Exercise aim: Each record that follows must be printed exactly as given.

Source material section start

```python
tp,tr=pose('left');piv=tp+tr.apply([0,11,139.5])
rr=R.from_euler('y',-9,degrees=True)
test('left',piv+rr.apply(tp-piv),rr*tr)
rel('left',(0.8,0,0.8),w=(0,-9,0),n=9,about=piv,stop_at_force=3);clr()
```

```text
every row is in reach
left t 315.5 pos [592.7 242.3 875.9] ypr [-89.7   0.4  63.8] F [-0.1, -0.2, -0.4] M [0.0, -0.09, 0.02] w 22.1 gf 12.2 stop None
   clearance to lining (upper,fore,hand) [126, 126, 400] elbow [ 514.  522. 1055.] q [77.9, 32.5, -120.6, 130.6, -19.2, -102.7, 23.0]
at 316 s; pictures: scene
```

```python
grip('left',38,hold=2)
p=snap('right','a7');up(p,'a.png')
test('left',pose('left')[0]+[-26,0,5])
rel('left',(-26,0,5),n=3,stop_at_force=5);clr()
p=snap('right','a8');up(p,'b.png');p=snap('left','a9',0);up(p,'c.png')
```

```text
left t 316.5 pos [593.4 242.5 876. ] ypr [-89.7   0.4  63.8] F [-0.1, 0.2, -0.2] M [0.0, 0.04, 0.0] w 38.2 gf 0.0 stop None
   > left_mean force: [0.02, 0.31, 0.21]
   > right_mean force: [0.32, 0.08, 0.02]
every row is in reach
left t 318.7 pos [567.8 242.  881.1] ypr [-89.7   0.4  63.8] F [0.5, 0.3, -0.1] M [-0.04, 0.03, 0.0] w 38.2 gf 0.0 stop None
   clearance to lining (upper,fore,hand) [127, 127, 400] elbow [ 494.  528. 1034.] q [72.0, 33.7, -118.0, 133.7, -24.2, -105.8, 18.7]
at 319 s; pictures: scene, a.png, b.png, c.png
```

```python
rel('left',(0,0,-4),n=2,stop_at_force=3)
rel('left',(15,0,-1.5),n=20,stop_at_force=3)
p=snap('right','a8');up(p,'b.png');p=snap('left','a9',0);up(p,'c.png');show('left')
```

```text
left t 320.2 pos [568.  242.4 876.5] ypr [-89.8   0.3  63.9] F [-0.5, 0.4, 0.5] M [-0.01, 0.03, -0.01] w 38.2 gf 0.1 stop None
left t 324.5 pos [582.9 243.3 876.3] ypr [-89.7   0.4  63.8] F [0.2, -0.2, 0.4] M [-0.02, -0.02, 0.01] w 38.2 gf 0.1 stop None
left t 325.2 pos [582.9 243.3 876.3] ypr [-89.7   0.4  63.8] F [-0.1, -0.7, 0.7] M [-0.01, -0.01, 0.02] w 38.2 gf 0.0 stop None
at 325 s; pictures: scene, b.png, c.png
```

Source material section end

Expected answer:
```python
tp,tr=pose('left');piv=tp+tr.apply([0,11,139.5])
rr=R.from_euler('y',-9,degrees=True)
test('left',piv+rr.apply(tp-piv),rr*tr)
rel('left',(0.8,0,0.8),w=(0,-9,0),n=9,about=piv,stop_at_force=3);clr()
```

```text
every row is in reach
left t 315.5 pos [592.7 242.3 875.9] ypr [-89.7   0.4  63.8] F [-0.1, -0.2, -0.4] M [0.0, -0.09, 0.02] w 22.1 gf 12.2 stop None
   clearance to lining (upper,fore,hand) [126, 126, 400] elbow [ 514.  522. 1055.] q [77.9, 32.5, -120.6, 130.6, -19.2, -102.7, 23.0]
at 316 s; pictures: scene
```

```python
grip('left',38,hold=2)
p=snap('right','a7');up(p,'a.png')
test('left',pose('left')[0]+[-26,0,5])
rel('left',(-26,0,5),n=3,stop_at_force=5);clr()
p=snap('right','a8');up(p,'b.png');p=snap('left','a9',0);up(p,'c.png')
```

```text
left t 316.5 pos [593.4 242.5 876. ] ypr [-89.7   0.4  63.8] F [-0.1, 0.2, -0.2] M [0.0, 0.04, 0.0] w 38.2 gf 0.0 stop None
   > left_mean force: [0.02, 0.31, 0.21]
   > right_mean force: [0.32, 0.08, 0.02]
every row is in reach
left t 318.7 pos [567.8 242.  881.1] ypr [-89.7   0.4  63.8] F [0.5, 0.3, -0.1] M [-0.04, 0.03, 0.0] w 38.2 gf 0.0 stop None
   clearance to lining (upper,fore,hand) [127, 127, 400] elbow [ 494.  528. 1034.] q [72.0, 33.7, -118.0, 133.7, -24.2, -105.8, 18.7]
at 319 s; pictures: scene, a.png, b.png, c.png
```

```python
rel('left',(0,0,-4),n=2,stop_at_force=3)
rel('left',(15,0,-1.5),n=20,stop_at_force=3)
p=snap('right','a8');up(p,'b.png');p=snap('left','a9',0);up(p,'c.png');show('left')
```

```text
left t 320.2 pos [568.  242.4 876.5] ypr [-89.8   0.3  63.9] F [-0.5, 0.4, 0.5] M [-0.01, 0.03, -0.01] w 38.2 gf 0.1 stop None
left t 324.5 pos [582.9 243.3 876.3] ypr [-89.7   0.4  63.8] F [0.2, -0.2, 0.4] M [-0.02, -0.02, 0.01] w 38.2 gf 0.1 stop None
left t 325.2 pos [582.9 243.3 876.3] ypr [-89.7   0.4  63.8] F [-0.1, -0.7, 0.7] M [-0.01, -0.01, 0.02] w 38.2 gf 0.0 stop None
at 325 s; pictures: scene, b.png, c.png
```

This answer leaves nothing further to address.